2012-09-28

Dongguan is Greece update: Dongguan bankruptcy goes international

At the end of August I wrote a post called Cash crunch for local governments in China: Dongguan is Greece, with stories of unpaid contractors and one individual going so far as to call Dongguan "Greece."

Now the story has made it into English language press.

Boom city Dongguan faces bankruptcy as village debts soar
Experts have found Dongguan's village debt woes stem from two factors: a tightly-bound landlord economy, plunged into crisis by failing factories in the global downturn, and political pressure on local village chiefs to pay generous "dividends" to voters under the immature rural election system.

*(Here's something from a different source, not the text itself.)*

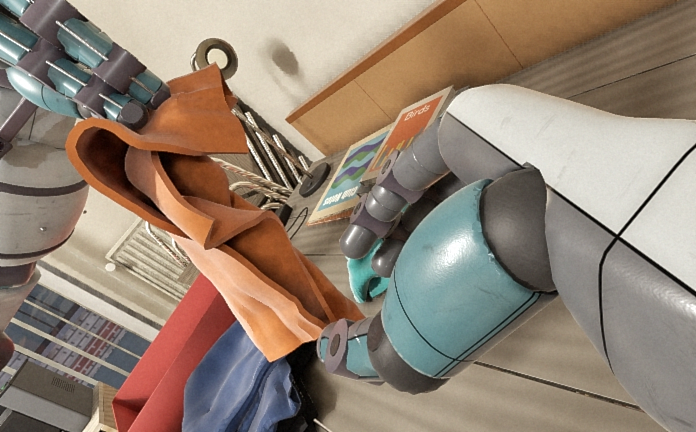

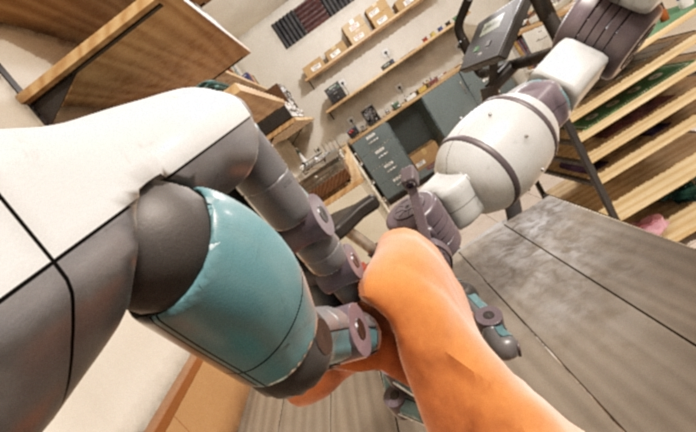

"The financial problems of the villages are much more serious than expected," said Shao Gongjun, the owner of a printing company who blogs on Dongguan's economy. Shao attributed much of the crisis to the local authorities' dependence on rental incomes.
I haven't seen articles about gold dividends in Dongguan, but maybe some of those generous dividends in other cities are being paid with debt......
The fall in rental values forced 60 per cent of the 584 villages in Dongguan into budget deficits, the study by Professor Lin Jiang of the finance and taxation department of Lingnan College at Sun Yat-Sen University found.

......"In some rare cases, the leader-elect promised to give each household 10,000 yuan per month," Lin said. The money would come from the village community "investment" - effectively, the rent they collected from factories.

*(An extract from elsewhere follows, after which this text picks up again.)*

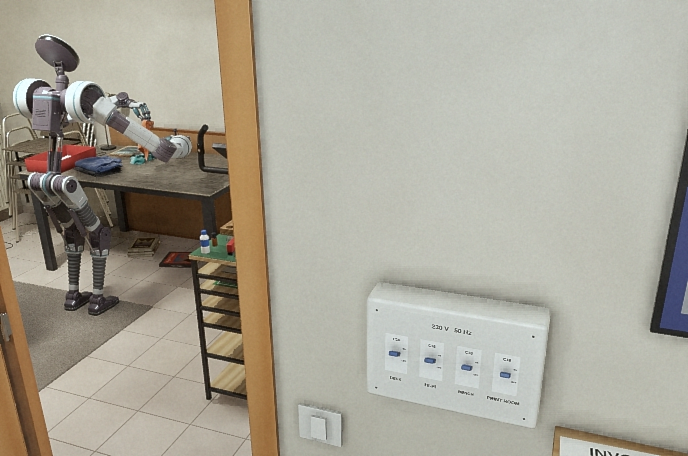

Lately, village chiefs have found it difficult to fulfil such election pledges. But instead of reneging on their promises and sparking the anger of villagers, they turn to the rural credit co-operatives - the de facto local banks - for short-term loans at interest rates as high as 30 percentage points.

......The Dongguan government is in poor shape to handle a crisis. Its GDP growth slowed to 2.5 per cent in the first half of the year. The average growth in the past eight years was about 11 per cent.
Blame democracy! The debt is smaller, but the concept is the same: keeping unrealistic promises made to voters.

ZeroHedge has coverage as well in A Chinese Mega City Is On The Verge Of Bankruptcy.